By Ximena Murillo, MIB
In previous issues I’ve written about various countries, providing a social and economic outlook as well as sharing the beauty, rich cultures, and uniqueness of people native to such places. In this issue, I would like to take you right to the heart of South America. With a population of approximately 11,306,341 (July 2018 est.) and a GDP of $37.78 billion (2017est.), Bolivia is one of only two landlocked South American nations bounded by Brazil to the north and east, Peru to the northwest, Chile to the west and southwest, Argentina to the south and Paraguay to the southeast. This is a country of contrast from the magnificent Andean glaciers, high altitude cities, rushing rivers, to rainforests, tropical areas with extraordinary bio-diversity and major tributaries to the legendary Amazon River, the high desert of the Altiplano (at about 13,000 feet in elevation), and towering presence of the Andes Mountains. If you watched the recent CNN special with Dr. Sanjay Gupta on Bolivia, you would have experienced the striking beauty, exceptional bio-diversity, and rich culture that is unique to this wonderful country.
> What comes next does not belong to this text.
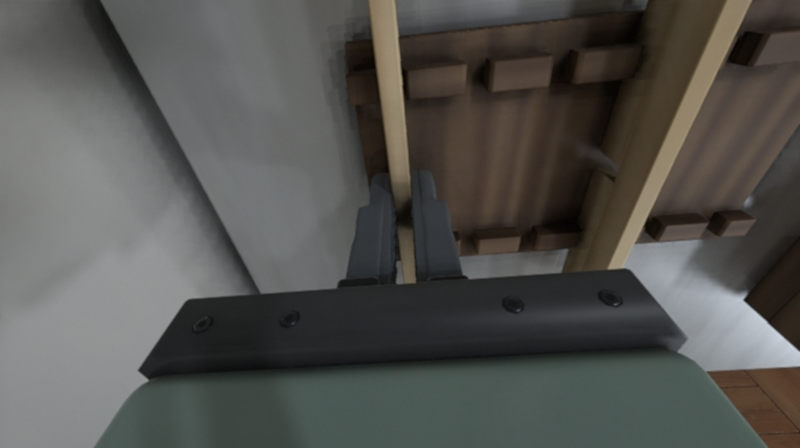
One of South America’s most diverse and fascinating countries, Bolivia is rich in resources and rightfully proud of its history as well as its culture. While Bolivia is rich in culture, heritage, and diversity, it is also one of the poorest countries in South America. The ancient Inca people from the Andes region of Bolivia were among some of the more advanced societies of their day. Many of the advanced technologies developed hundreds of years ago by the Inca’s remain in use today, including navigational technologies. Bolivia has long been known for its abundant supply of precious minerals including gold, silver, tin, and lithium. From the early exploration of the Americas, Spain severely exploited Bolivia and its people in efforts to acquire and access these precious minerals, disrupting many of the institutions of Inca society, traditions, and economic systems. The indigenous people of Bolivia have never recovered from this disruptive force, leaving them in a perpetual state of illiteracy and extreme poverty.
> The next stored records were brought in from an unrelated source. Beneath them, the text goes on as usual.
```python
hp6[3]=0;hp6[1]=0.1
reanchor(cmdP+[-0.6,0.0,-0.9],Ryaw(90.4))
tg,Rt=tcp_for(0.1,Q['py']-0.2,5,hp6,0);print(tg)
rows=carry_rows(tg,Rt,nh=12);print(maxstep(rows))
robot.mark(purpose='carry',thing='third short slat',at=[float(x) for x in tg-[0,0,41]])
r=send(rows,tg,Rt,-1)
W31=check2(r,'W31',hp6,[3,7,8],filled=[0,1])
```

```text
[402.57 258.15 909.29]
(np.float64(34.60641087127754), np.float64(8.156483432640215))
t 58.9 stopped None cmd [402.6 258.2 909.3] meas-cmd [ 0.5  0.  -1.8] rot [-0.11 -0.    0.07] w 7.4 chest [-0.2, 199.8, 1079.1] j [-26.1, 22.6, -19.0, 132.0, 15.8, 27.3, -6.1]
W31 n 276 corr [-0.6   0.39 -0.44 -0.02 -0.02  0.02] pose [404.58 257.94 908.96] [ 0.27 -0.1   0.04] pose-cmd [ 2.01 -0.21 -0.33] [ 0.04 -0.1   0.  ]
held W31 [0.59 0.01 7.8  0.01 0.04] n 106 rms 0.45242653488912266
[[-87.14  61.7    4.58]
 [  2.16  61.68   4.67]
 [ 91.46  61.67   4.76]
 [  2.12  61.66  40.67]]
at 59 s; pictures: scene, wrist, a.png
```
Indigenous people constitute approximately 62% of Bolivia’s population. Recently, indigenous people have become a potent political force in the country, exercising considerable influence with respect to governmental policy. Today, many indigenous people hold key cabinet positions in government and throughout a variety of political institutions. This, for the most part, has been an urban dynamic, leaving questions regarding what has happened with indigenous populations in rural areas.
Over the past several years, an award winning Houston-Based international nonprofit, United4Change Center (U4C) (www.united4changecenter.org), has led efforts to comprehensively and sustainably create opportunities for women living in isolated and vulnerable communities of rural Bolivia, lifting them out of extreme poverty through access to education, healthcare and economic opportunities. Women are, by far, the most exploited people in Bolivia, but they also represent the best opportunity for improving circumstances for their families and communities. While women may have the greatest need, they are at the same time meaningful agents of change for others. In rural Bolivia, women and girls are often denied access to education, leaving them without the most essential literacy skills. In some areas, women rarely enjoy access to healthcare, resulting in tragically high rates of premature death. Domestic violence as well as sexual and economic exploitation of women is rampant.
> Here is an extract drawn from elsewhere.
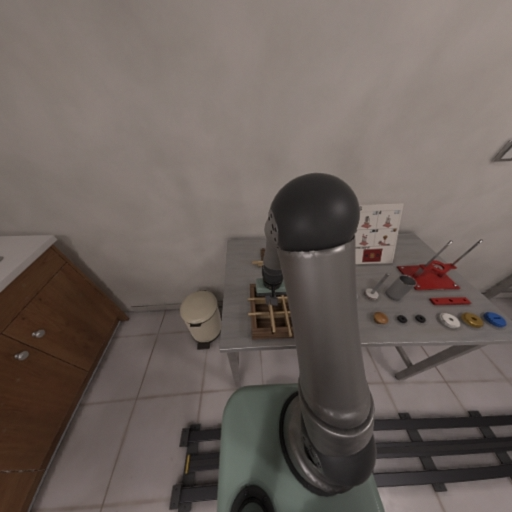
Research has discovered that when a woman’s circumstances are significantly elevated, she tends to extend such positive changes to her family and community in lasting ways. Thus, U4C has targeted women as levers for positive social change for the purpose of lessening the burdens of extreme poverty. Together with several local and international partners, U4C has launched enhanced literacy and healthcare initiatives followed by the establishment of a Center where women acquire new technical and entrepreneurial skills, while establishing a support system to help women culturally transition to greater social independence and economic freedom. This year only, 400 participants have discovered their talents, developed leadership skills and achieved the confidence to transform themselves, their families and communities. The goal is to empower women and expand economic opportunity while preserving a rich culture for these beautiful people.
These women are now launching their own businesses and contributing to their local economies while asserting leadership and supporting other women in similar efforts. In doing so, women are discovering, too often for the first time, their sense of value and worth as human beings — something their conditions have previously denied them. U4C and its partners are observing wonderful transformative dynamics emerging from this wonderful effort. Some of the products now being produced are consumed locally. U4C is developing cooperatives and access to regional buyers for others. For products that need access to international markets, U4C has established an online fair-trade store. Please feel free to see some of the wonderful artisan products these women are now creating at: www.united4changecenter.org/shop-for-a-cause.
“La Unión es la Fuerza” (“Unity is Strength”), the national motto of Bolivia, is inscribed on Boliviano coins.